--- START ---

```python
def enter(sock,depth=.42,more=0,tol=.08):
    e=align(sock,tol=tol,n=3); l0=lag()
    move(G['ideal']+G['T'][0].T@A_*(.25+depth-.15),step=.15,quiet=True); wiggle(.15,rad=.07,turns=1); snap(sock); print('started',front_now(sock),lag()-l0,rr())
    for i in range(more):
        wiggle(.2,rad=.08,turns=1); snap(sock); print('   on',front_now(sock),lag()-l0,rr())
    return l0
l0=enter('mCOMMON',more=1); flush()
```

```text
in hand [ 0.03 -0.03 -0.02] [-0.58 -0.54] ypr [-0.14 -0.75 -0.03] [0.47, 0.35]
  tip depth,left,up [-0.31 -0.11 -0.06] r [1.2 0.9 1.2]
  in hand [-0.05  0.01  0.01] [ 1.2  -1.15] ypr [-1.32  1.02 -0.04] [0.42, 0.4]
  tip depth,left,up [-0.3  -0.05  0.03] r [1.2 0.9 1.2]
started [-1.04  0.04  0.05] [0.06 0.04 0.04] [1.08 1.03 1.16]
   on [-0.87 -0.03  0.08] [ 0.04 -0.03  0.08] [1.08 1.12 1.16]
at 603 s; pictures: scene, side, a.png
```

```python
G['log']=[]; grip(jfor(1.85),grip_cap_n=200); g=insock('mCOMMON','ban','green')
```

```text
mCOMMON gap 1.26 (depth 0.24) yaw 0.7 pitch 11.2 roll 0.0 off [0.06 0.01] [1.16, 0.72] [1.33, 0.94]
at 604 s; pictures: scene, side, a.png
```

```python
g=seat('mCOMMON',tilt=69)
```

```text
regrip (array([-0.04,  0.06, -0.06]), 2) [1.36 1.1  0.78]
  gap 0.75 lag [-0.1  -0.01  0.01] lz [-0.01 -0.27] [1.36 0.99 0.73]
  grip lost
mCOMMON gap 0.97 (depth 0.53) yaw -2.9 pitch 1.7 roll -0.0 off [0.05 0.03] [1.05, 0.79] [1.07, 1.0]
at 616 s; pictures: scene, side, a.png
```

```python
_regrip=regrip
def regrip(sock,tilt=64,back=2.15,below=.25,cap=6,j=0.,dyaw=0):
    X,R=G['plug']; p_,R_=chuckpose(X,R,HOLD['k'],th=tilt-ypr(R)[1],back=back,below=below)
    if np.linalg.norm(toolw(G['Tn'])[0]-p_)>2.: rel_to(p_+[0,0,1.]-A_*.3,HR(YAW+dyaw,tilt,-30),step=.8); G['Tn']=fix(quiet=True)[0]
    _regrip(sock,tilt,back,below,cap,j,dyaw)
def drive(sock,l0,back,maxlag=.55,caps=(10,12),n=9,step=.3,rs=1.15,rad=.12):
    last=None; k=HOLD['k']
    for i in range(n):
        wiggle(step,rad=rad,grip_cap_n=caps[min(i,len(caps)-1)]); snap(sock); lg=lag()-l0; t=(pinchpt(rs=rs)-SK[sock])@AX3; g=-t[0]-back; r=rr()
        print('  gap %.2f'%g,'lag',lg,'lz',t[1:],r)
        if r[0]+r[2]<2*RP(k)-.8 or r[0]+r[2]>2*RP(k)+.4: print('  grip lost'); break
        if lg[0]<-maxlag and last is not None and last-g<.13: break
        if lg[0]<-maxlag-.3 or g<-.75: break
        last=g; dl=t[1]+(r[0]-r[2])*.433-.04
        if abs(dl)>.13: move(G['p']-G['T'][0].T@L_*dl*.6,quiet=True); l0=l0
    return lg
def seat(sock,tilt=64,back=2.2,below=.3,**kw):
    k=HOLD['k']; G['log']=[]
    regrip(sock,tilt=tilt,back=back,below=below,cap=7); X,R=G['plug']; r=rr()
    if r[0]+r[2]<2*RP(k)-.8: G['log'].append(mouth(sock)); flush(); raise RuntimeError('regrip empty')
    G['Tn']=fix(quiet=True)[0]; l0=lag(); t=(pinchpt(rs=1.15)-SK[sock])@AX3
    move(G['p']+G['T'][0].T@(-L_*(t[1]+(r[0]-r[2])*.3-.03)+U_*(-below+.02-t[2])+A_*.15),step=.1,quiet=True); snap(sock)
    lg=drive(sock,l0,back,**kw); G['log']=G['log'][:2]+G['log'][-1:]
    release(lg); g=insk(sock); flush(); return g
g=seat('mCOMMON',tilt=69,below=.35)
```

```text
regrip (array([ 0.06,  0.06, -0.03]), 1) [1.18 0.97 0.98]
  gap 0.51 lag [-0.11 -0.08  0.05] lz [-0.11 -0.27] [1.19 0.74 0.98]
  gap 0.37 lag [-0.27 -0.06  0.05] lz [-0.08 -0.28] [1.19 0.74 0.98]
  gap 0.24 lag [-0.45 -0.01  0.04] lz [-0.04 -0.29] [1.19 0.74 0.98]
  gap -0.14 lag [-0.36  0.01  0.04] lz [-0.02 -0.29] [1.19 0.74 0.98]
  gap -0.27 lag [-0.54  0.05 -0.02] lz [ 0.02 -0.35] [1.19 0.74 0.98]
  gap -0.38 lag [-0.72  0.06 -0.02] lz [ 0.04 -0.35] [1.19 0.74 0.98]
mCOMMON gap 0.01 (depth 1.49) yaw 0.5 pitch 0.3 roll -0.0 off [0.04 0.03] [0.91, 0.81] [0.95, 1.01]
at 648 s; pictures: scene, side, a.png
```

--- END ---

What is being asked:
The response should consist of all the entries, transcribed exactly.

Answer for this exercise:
```python
def enter(sock,depth=.42,more=0,tol=.08):
    e=align(sock,tol=tol,n=3); l0=lag()
    move(G['ideal']+G['T'][0].T@A_*(.25+depth-.15),step=.15,quiet=True); wiggle(.15,rad=.07,turns=1); snap(sock); print('started',front_now(sock),lag()-l0,rr())
    for i in range(more):
        wiggle(.2,rad=.08,turns=1); snap(sock); print('   on',front_now(sock),lag()-l0,rr())
    return l0
l0=enter('mCOMMON',more=1); flush()
```

```text
in hand [ 0.03 -0.03 -0.02] [-0.58 -0.54] ypr [-0.14 -0.75 -0.03] [0.47, 0.35]
  tip depth,left,up [-0.31 -0.11 -0.06] r [1.2 0.9 1.2]
  in hand [-0.05  0.01  0.01] [ 1.2  -1.15] ypr [-1.32  1.02 -0.04] [0.42, 0.4]
  tip depth,left,up [-0.3  -0.05  0.03] r [1.2 0.9 1.2]
started [-1.04  0.04  0.05] [0.06 0.04 0.04] [1.08 1.03 1.16]
   on [-0.87 -0.03  0.08] [ 0.04 -0.03  0.08] [1.08 1.12 1.16]
at 603 s; pictures: scene, side, a.png
```

```python
G['log']=[]; grip(jfor(1.85),grip_cap_n=200); g=insock('mCOMMON','ban','green')
```

```text
mCOMMON gap 1.26 (depth 0.24) yaw 0.7 pitch 11.2 roll 0.0 off [0.06 0.01] [1.16, 0.72] [1.33, 0.94]
at 604 s; pictures: scene, side, a.png
```

```python
g=seat('mCOMMON',tilt=69)
```

```text
regrip (array([-0.04,  0.06, -0.06]), 2) [1.36 1.1  0.78]
  gap 0.75 lag [-0.1  -0.01  0.01] lz [-0.01 -0.27] [1.36 0.99 0.73]
  grip lost
mCOMMON gap 0.97 (depth 0.53) yaw -2.9 pitch 1.7 roll -0.0 off [0.05 0.03] [1.05, 0.79] [1.07, 1.0]
at 616 s; pictures: scene, side, a.png
```

```python
_regrip=regrip
def regrip(sock,tilt=64,back=2.15,below=.25,cap=6,j=0.,dyaw=0):
    X,R=G['plug']; p_,R_=chuckpose(X,R,HOLD['k'],th=tilt-ypr(R)[1],back=back,below=below)
    if np.linalg.norm(toolw(G['Tn'])[0]-p_)>2.: rel_to(p_+[0,0,1.]-A_*.3,HR(YAW+dyaw,tilt,-30),step=.8); G['Tn']=fix(quiet=True)[0]
    _regrip(sock,tilt,back,below,cap,j,dyaw)
def drive(sock,l0,back,maxlag=.55,caps=(10,12),n=9,step=.3,rs=1.15,rad=.12):
    last=None; k=HOLD['k']
    for i in range(n):
        wiggle(step,rad=rad,grip_cap_n=caps[min(i,len(caps)-1)]); snap(sock); lg=lag()-l0; t=(pinchpt(rs=rs)-SK[sock])@AX3; g=-t[0]-back; r=rr()
        print('  gap %.2f'%g,'lag',lg,'lz',t[1:],r)
        if r[0]+r[2]<2*RP(k)-.8 or r[0]+r[2]>2*RP(k)+.4: print('  grip lost'); break
        if lg[0]<-maxlag and last is not None and last-g<.13: break
        if lg[0]<-maxlag-.3 or g<-.75: break
        last=g; dl=t[1]+(r[0]-r[2])*.433-.04
        if abs(dl)>.13: move(G['p']-G['T'][0].T@L_*dl*.6,quiet=True); l0=l0
    return lg
def seat(sock,tilt=64,back=2.2,below=.3,**kw):
    k=HOLD['k']; G['log']=[]
    regrip(sock,tilt=tilt,back=back,below=below,cap=7); X,R=G['plug']; r=rr()
    if r[0]+r[2]<2*RP(k)-.8: G['log'].append(mouth(sock)); flush(); raise RuntimeError('regrip empty')
    G['Tn']=fix(quiet=True)[0]; l0=lag(); t=(pinchpt(rs=1.15)-SK[sock])@AX3
    move(G['p']+G['T'][0].T@(-L_*(t[1]+(r[0]-r[2])*.3-.03)+U_*(-below+.02-t[2])+A_*.15),step=.1,quiet=True); snap(sock)
    lg=drive(sock,l0,back,**kw); G['log']=G['log'][:2]+G['log'][-1:]
    release(lg); g=insk(sock); flush(); return g
g=seat('mCOMMON',tilt=69,below=.35)
```

```text
regrip (array([ 0.06,  0.06, -0.03]), 1) [1.18 0.97 0.98]
  gap 0.51 lag [-0.11 -0.08  0.05] lz [-0.11 -0.27] [1.19 0.74 0.98]
  gap 0.37 lag [-0.27 -0.06  0.05] lz [-0.08 -0.28] [1.19 0.74 0.98]
  gap 0.24 lag [-0.45 -0.01  0.04] lz [-0.04 -0.29] [1.19 0.74 0.98]
  gap -0.14 lag [-0.36  0.01  0.04] lz [-0.02 -0.29] [1.19 0.74 0.98]
  gap -0.27 lag [-0.54  0.05 -0.02] lz [ 0.02 -0.35] [1.19 0.74 0.98]
  gap -0.38 lag [-0.72  0.06 -0.02] lz [ 0.04 -0.35] [1.19 0.74 0.98]
mCOMMON gap 0.01 (depth 1.49) yaw 0.5 pitch 0.3 roll -0.0 off [0.04 0.03] [0.91, 0.81] [0.95, 1.01]
at 648 s; pictures: scene, side, a.png
```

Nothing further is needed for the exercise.